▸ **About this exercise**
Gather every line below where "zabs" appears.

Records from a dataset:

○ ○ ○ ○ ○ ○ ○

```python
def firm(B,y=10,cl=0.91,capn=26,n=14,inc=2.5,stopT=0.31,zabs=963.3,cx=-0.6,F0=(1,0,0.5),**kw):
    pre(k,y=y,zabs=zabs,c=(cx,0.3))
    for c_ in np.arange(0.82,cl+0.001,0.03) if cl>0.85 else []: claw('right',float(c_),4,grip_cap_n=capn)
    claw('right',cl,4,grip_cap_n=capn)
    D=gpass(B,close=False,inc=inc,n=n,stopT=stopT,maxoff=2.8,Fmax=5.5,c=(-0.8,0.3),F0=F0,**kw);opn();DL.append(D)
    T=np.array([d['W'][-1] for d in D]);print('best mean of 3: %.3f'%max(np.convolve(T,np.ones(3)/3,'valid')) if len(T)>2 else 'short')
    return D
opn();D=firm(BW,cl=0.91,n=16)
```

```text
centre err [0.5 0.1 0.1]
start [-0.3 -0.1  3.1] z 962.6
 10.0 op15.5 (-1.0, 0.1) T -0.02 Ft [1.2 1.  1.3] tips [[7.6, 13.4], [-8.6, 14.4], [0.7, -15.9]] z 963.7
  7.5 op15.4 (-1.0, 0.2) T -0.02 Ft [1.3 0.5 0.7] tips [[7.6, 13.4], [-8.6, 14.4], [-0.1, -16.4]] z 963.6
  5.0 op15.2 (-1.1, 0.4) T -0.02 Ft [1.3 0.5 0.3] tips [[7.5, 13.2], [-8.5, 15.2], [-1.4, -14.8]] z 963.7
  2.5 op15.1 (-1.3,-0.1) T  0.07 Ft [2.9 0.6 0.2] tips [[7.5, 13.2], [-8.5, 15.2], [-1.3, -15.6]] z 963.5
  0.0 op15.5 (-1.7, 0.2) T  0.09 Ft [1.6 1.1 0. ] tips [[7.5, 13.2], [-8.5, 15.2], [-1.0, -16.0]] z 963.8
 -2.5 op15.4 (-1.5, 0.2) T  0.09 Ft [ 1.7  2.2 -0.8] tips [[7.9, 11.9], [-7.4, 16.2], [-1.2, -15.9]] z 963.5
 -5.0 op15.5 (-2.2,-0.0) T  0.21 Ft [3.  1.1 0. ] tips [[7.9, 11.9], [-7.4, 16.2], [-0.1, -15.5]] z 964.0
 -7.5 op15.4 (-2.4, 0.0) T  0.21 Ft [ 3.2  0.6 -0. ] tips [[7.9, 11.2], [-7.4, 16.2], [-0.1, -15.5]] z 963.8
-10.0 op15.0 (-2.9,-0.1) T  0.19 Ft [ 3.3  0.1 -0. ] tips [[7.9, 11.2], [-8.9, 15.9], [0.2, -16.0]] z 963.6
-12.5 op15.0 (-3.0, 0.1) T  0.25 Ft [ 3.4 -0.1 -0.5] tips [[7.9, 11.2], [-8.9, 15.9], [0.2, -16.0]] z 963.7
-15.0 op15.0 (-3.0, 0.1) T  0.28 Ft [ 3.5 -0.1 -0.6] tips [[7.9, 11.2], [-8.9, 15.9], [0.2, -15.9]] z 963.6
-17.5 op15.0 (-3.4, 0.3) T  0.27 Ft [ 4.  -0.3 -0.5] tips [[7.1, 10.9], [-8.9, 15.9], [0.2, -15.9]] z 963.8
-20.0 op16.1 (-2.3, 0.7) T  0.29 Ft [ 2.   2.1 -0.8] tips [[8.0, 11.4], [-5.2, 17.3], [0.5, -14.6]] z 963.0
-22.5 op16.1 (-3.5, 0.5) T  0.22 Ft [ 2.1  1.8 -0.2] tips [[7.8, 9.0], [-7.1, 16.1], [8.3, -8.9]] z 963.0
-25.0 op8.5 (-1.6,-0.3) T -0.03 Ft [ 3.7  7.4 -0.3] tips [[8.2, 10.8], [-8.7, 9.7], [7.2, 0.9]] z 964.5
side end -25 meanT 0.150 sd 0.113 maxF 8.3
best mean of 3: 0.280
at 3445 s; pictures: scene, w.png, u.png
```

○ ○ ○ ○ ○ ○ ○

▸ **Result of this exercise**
def firm(B,y=10,cl=0.91,capn=26,n=14,inc=2.5,stopT=0.31,zabs=963.3,cx=-0.6,F0=(1,0,0.5),**kw):
    pre(k,y=y,zabs=zabs,c=(cx,0.3))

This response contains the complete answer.